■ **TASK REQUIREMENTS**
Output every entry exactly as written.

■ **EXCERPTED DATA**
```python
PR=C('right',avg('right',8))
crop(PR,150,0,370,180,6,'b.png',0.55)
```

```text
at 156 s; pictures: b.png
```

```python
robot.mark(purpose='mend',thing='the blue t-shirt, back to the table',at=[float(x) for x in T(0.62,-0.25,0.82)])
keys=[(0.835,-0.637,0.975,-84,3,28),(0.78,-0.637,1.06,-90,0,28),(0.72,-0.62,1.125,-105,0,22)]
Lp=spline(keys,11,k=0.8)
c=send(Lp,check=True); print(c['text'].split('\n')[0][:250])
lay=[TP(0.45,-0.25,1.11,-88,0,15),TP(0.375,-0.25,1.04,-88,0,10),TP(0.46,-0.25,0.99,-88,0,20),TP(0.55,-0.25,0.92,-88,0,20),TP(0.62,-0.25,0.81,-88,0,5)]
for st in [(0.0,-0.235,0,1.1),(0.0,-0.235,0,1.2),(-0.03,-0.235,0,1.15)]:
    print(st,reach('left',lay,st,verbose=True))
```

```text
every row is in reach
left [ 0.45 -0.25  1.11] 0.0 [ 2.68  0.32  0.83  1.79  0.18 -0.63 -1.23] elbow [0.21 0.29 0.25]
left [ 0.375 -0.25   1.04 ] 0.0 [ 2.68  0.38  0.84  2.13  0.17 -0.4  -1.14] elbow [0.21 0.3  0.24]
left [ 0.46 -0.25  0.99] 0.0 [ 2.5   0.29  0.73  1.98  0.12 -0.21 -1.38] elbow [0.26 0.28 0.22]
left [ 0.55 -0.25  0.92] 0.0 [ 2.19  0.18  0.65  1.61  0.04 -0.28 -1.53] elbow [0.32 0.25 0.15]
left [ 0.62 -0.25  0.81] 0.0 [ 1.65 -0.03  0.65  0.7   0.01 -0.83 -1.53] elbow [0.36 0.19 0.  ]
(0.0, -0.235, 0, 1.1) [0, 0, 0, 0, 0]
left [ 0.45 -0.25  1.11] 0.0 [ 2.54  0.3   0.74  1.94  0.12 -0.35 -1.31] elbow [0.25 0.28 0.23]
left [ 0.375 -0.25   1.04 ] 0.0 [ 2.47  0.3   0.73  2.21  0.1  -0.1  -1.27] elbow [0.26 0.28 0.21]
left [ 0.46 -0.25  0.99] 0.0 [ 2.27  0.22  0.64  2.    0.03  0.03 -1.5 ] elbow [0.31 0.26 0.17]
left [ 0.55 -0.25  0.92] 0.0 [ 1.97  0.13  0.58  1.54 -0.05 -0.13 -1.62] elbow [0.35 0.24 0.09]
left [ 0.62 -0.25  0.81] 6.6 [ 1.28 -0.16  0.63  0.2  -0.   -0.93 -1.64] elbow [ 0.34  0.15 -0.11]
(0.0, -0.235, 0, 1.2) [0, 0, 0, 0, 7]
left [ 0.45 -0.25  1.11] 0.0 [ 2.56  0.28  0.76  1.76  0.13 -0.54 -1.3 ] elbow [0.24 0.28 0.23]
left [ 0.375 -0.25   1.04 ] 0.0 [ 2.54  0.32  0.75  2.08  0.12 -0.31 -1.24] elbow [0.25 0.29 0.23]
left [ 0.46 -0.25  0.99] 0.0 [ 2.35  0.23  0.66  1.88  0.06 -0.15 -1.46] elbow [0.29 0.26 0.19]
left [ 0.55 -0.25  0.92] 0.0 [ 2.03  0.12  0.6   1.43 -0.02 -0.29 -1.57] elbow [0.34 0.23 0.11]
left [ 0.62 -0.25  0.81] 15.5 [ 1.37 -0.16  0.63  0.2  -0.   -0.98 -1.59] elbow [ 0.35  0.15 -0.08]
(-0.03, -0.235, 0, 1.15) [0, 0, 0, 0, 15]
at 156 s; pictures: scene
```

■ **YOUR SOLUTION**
```python
PR=C('right',avg('right',8))
crop(PR,150,0,370,180,6,'b.png',0.55)
```

```text
at 156 s; pictures: b.png
```

```python
robot.mark(purpose='mend',thing='the blue t-shirt, back to the table',at=[float(x) for x in T(0.62,-0.25,0.82)])
keys=[(0.835,-0.637,0.975,-84,3,28),(0.78,-0.637,1.06,-90,0,28),(0.72,-0.62,1.125,-105,0,22)]
Lp=spline(keys,11,k=0.8)
c=send(Lp,check=True); print(c['text'].split('\n')[0][:250])
lay=[TP(0.45,-0.25,1.11,-88,0,15),TP(0.375,-0.25,1.04,-88,0,10),TP(0.46,-0.25,0.99,-88,0,20),TP(0.55,-0.25,0.92,-88,0,20),TP(0.62,-0.25,0.81,-88,0,5)]
for st in [(0.0,-0.235,0,1.1),(0.0,-0.235,0,1.2),(-0.03,-0.235,0,1.15)]:
    print(st,reach('left',lay,st,verbose=True))
```

```text
every row is in reach
left [ 0.45 -0.25  1.11] 0.0 [ 2.68  0.32  0.83  1.79  0.18 -0.63 -1.23] elbow [0.21 0.29 0.25]
left [ 0.375 -0.25   1.04 ] 0.0 [ 2.68  0.38  0.84  2.13  0.17 -0.4  -1.14] elbow [0.21 0.3  0.24]
left [ 0.46 -0.25  0.99] 0.0 [ 2.5   0.29  0.73  1.98  0.12 -0.21 -1.38] elbow [0.26 0.28 0.22]
left [ 0.55 -0.25  0.92] 0.0 [ 2.19  0.18  0.65  1.61  0.04 -0.28 -1.53] elbow [0.32 0.25 0.15]
left [ 0.62 -0.25  0.81] 0.0 [ 1.65 -0.03  0.65  0.7   0.01 -0.83 -1.53] elbow [0.36 0.19 0.  ]
(0.0, -0.235, 0, 1.1) [0, 0, 0, 0, 0]
left [ 0.45 -0.25  1.11] 0.0 [ 2.54  0.3   0.74  1.94  0.12 -0.35 -1.31] elbow [0.25 0.28 0.23]
left [ 0.375 -0.25   1.04 ] 0.0 [ 2.47  0.3   0.73  2.21  0.1  -0.1  -1.27] elbow [0.26 0.28 0.21]
left [ 0.46 -0.25  0.99] 0.0 [ 2.27  0.22  0.64  2.    0.03  0.03 -1.5 ] elbow [0.31 0.26 0.17]
left [ 0.55 -0.25  0.92] 0.0 [ 1.97  0.13  0.58  1.54 -0.05 -0.13 -1.62] elbow [0.35 0.24 0.09]
left [ 0.62 -0.25  0.81] 6.6 [ 1.28 -0.16  0.63  0.2  -0.   -0.93 -1.64] elbow [ 0.34  0.15 -0.11]
(0.0, -0.235, 0, 1.2) [0, 0, 0, 0, 7]
left [ 0.45 -0.25  1.11] 0.0 [ 2.56  0.28  0.76  1.76  0.13 -0.54 -1.3 ] elbow [0.24 0.28 0.23]
left [ 0.375 -0.25   1.04 ] 0.0 [ 2.54  0.32  0.75  2.08  0.12 -0.31 -1.24] elbow [0.25 0.29 0.23]
left [ 0.46 -0.25  0.99] 0.0 [ 2.35  0.23  0.66  1.88  0.06 -0.15 -1.46] elbow [0.29 0.26 0.19]
left [ 0.55 -0.25  0.92] 0.0 [ 2.03  0.12  0.6   1.43 -0.02 -0.29 -1.57] elbow [0.34 0.23 0.11]
left [ 0.62 -0.25  0.81] 15.5 [ 1.37 -0.16  0.63  0.2  -0.   -0.98 -1.59] elbow [ 0.35  0.15 -0.08]
(-0.03, -0.235, 0, 1.15) [0, 0, 0, 0, 15]
at 156 s; pictures: scene
```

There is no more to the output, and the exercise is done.